The U.S. Department of Justice sued Texas on Monday alleging the state violated the Voting Rights Act by creating redistricting plans that intentionally discriminate against Black and Latino voters by minimizing their voting strength, Reuters reports.
In his remarks, Attorney General Merrick Garland said that Texas violated Section 2 of the VRA, which requires “that state voting laws – including laws that draw electoral maps – provide eligible voters with an equal opportunity to participate in the democratic process and elect representatives of their choosing.”
Electoral maps determine a voting district’s racial makeup, and the process of gerrymandering can weaken the voting power of Black voters depending on how districts are drawn.
As Garland stated:
In September, the department published guidance based on decades of precedent explaining that Section 2 prohibits “vote dilution.” Vote dilution occurs when an electoral practice minimizes or cancels out the voting strength of members of a racial group or language minority group.

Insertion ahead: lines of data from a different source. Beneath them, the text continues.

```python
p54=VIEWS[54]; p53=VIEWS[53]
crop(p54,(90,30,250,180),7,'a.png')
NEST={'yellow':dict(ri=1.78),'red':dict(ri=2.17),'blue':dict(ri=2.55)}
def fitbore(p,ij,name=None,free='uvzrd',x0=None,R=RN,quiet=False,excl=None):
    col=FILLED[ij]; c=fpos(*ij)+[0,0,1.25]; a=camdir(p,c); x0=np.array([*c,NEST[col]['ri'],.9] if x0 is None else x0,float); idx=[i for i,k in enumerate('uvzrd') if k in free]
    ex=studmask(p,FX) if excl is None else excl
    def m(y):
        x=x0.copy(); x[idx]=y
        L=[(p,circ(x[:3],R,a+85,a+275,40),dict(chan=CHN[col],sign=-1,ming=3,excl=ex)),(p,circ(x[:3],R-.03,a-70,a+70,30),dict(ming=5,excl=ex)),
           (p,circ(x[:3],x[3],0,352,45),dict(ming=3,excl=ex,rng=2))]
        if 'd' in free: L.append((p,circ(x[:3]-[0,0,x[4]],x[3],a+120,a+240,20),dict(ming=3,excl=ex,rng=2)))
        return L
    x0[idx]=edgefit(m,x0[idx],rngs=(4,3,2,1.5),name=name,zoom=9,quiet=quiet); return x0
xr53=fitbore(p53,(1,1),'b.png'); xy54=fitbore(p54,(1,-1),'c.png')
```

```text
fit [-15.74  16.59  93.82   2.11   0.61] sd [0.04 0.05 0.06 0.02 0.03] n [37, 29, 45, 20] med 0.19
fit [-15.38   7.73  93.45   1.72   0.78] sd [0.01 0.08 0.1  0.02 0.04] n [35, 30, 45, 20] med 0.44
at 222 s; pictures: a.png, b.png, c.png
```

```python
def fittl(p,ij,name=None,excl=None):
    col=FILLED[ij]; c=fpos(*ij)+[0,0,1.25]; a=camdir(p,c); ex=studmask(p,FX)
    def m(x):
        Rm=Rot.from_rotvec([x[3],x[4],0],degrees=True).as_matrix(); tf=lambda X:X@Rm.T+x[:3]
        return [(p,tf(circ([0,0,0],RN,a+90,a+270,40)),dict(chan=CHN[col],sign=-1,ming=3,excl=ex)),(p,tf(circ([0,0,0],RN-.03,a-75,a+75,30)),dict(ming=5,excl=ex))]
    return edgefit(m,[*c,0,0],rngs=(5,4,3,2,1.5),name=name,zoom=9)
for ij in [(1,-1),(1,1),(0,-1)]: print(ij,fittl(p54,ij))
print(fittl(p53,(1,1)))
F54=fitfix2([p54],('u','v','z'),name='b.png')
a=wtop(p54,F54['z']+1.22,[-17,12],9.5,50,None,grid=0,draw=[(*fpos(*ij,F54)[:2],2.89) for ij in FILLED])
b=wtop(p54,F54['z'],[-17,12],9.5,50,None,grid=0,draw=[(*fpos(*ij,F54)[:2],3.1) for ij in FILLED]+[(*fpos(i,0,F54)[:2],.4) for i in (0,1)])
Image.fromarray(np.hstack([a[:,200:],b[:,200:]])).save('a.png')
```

When we issued that guidance, I noted that discriminatory redistricting schemes are illegal and that the department would “assess jurisdictions’ compliance with those laws during this redistricting cycle.”
According to Garland, voting law experts “assessed Texas’s new redistricting plans and determined that they include districts that violate the Voting Rights Act.”
The complaint also states that, “[s]oon after the release of 2020 Census data, the Texas Legislature enacted redistricting plans for the Texas Congressional delegation and the Texas House through an extraordinarily rapid and opaque legislative process.”
As per Reuters, “[t]he lawsuit is the first filed by the Justice Department during President Joe Biden’s administration taking aim at redistricting, the once-a-decade process that state legislatures use to redraw congressional districts.”